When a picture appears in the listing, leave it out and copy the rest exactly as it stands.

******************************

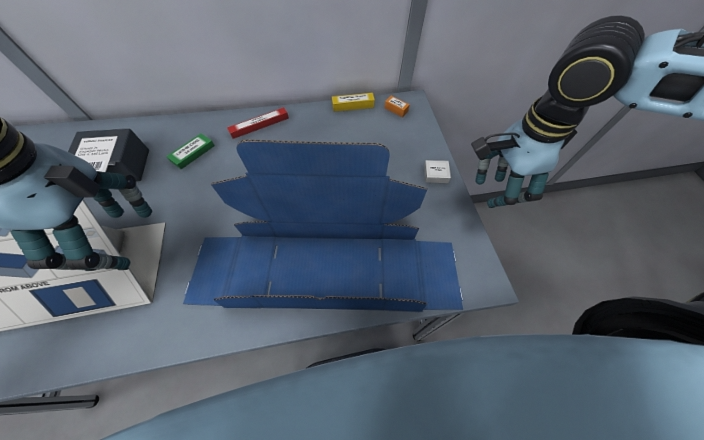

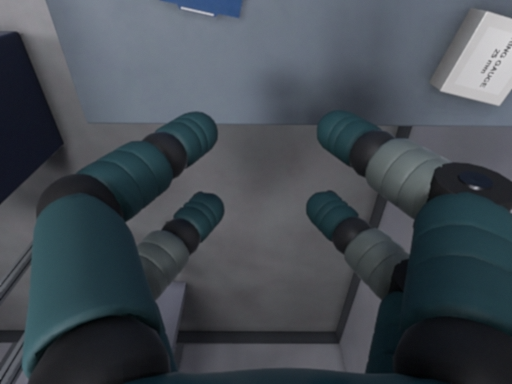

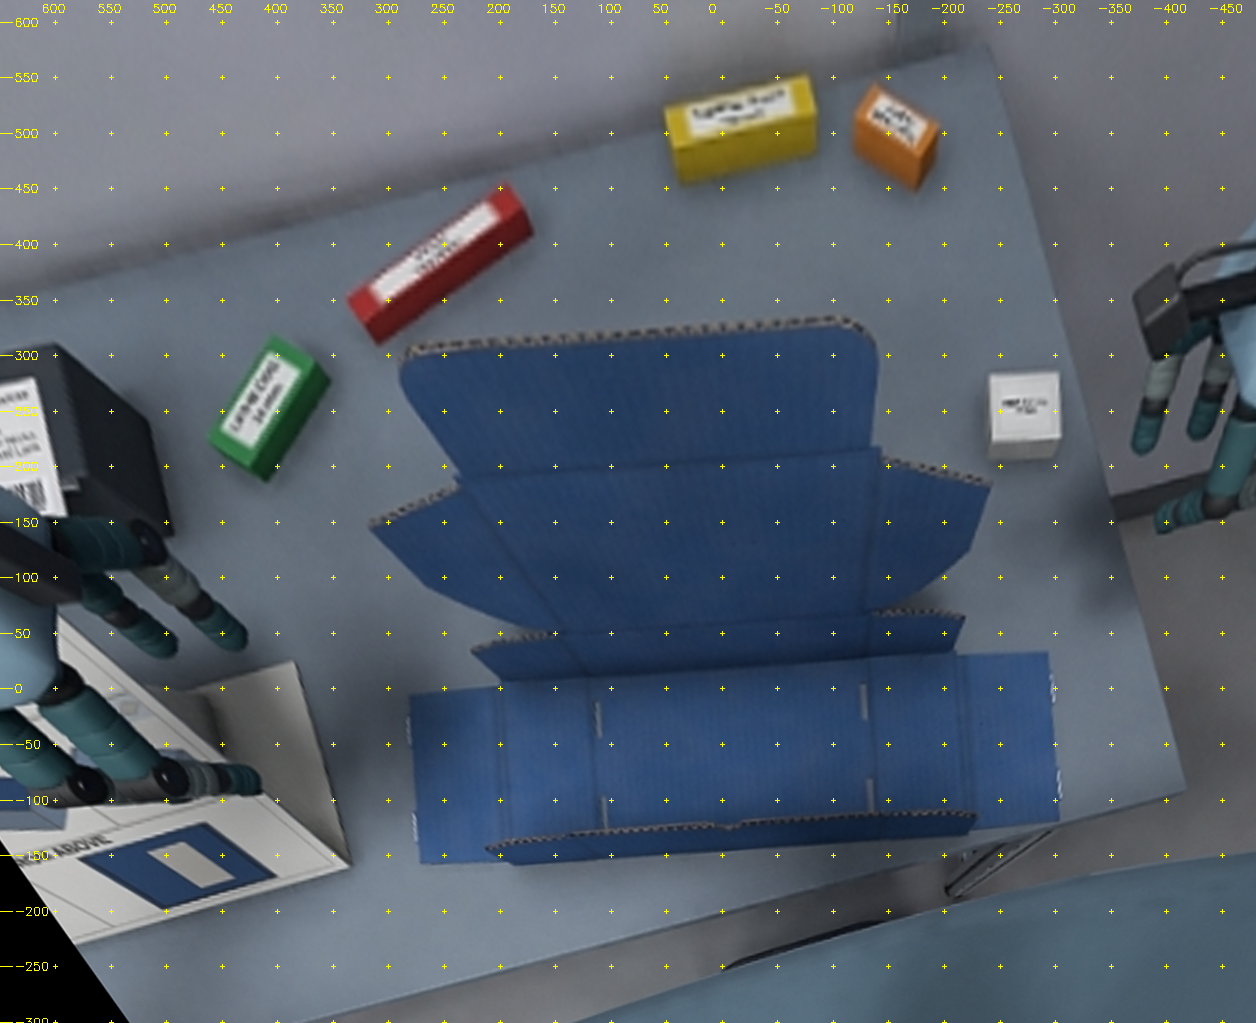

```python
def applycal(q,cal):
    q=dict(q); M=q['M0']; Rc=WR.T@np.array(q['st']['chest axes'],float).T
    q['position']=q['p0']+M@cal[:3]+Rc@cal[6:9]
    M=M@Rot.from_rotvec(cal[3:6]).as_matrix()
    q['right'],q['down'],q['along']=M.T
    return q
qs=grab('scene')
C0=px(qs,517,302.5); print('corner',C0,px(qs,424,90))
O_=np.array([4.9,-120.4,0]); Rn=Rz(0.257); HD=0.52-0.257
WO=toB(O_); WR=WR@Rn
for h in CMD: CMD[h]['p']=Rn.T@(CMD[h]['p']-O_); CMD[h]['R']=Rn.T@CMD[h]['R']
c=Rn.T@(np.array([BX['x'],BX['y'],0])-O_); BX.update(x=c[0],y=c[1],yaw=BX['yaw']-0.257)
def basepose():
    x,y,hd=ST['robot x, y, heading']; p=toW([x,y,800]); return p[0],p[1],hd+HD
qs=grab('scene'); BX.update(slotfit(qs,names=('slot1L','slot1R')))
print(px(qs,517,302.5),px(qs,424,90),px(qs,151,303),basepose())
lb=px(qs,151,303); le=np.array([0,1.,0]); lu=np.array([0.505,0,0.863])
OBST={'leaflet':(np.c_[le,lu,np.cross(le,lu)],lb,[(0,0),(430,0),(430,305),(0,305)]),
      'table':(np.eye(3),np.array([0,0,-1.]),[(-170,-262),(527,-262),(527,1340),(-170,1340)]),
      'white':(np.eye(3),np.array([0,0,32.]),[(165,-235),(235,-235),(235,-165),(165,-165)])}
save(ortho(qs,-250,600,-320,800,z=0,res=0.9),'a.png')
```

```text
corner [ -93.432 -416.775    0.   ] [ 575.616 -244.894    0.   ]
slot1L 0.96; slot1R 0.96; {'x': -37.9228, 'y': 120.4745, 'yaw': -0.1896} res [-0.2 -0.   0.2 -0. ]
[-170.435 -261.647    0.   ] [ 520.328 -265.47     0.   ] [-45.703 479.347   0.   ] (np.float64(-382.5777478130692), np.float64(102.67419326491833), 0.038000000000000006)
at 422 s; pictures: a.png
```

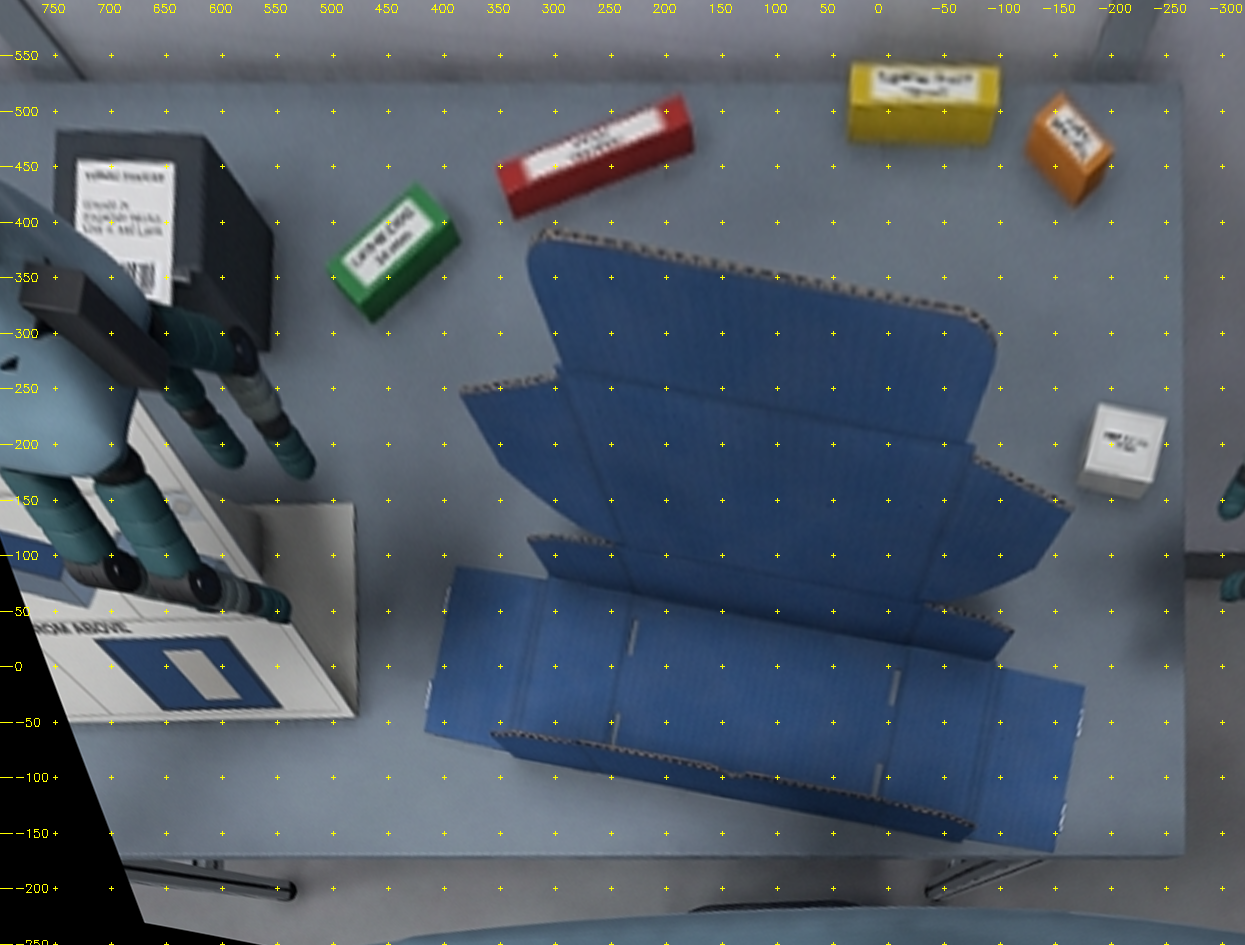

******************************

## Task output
```python
def applycal(q,cal):
    q=dict(q); M=q['M0']; Rc=WR.T@np.array(q['st']['chest axes'],float).T
    q['position']=q['p0']+M@cal[:3]+Rc@cal[6:9]
    M=M@Rot.from_rotvec(cal[3:6]).as_matrix()
    q['right'],q['down'],q['along']=M.T
    return q
qs=grab('scene')
C0=px(qs,517,302.5); print('corner',C0,px(qs,424,90))
O_=np.array([4.9,-120.4,0]); Rn=Rz(0.257); HD=0.52-0.257
WO=toB(O_); WR=WR@Rn
for h in CMD: CMD[h]['p']=Rn.T@(CMD[h]['p']-O_); CMD[h]['R']=Rn.T@CMD[h]['R']
c=Rn.T@(np.array([BX['x'],BX['y'],0])-O_); BX.update(x=c[0],y=c[1],yaw=BX['yaw']-0.257)
def basepose():
    x,y,hd=ST['robot x, y, heading']; p=toW([x,y,800]); return p[0],p[1],hd+HD
qs=grab('scene'); BX.update(slotfit(qs,names=('slot1L','slot1R')))
print(px(qs,517,302.5),px(qs,424,90),px(qs,151,303),basepose())
lb=px(qs,151,303); le=np.array([0,1.,0]); lu=np.array([0.505,0,0.863])
OBST={'leaflet':(np.c_[le,lu,np.cross(le,lu)],lb,[(0,0),(430,0),(430,305),(0,305)]),
      'table':(np.eye(3),np.array([0,0,-1.]),[(-170,-262),(527,-262),(527,1340),(-170,1340)]),
      'white':(np.eye(3),np.array([0,0,32.]),[(165,-235),(235,-235),(235,-165),(165,-165)])}
save(ortho(qs,-250,600,-320,800,z=0,res=0.9),'a.png')
```

```text
corner [ -93.432 -416.775    0.   ] [ 575.616 -244.894    0.   ]
slot1L 0.96; slot1R 0.96; {'x': -37.9228, 'y': 120.4745, 'yaw': -0.1896} res [-0.2 -0.   0.2 -0. ]
[-170.435 -261.647    0.   ] [ 520.328 -265.47     0.   ] [-45.703 479.347   0.   ] (np.float64(-382.5777478130692), np.float64(102.67419326491833), 0.038000000000000006)
at 422 s; pictures: a.png
```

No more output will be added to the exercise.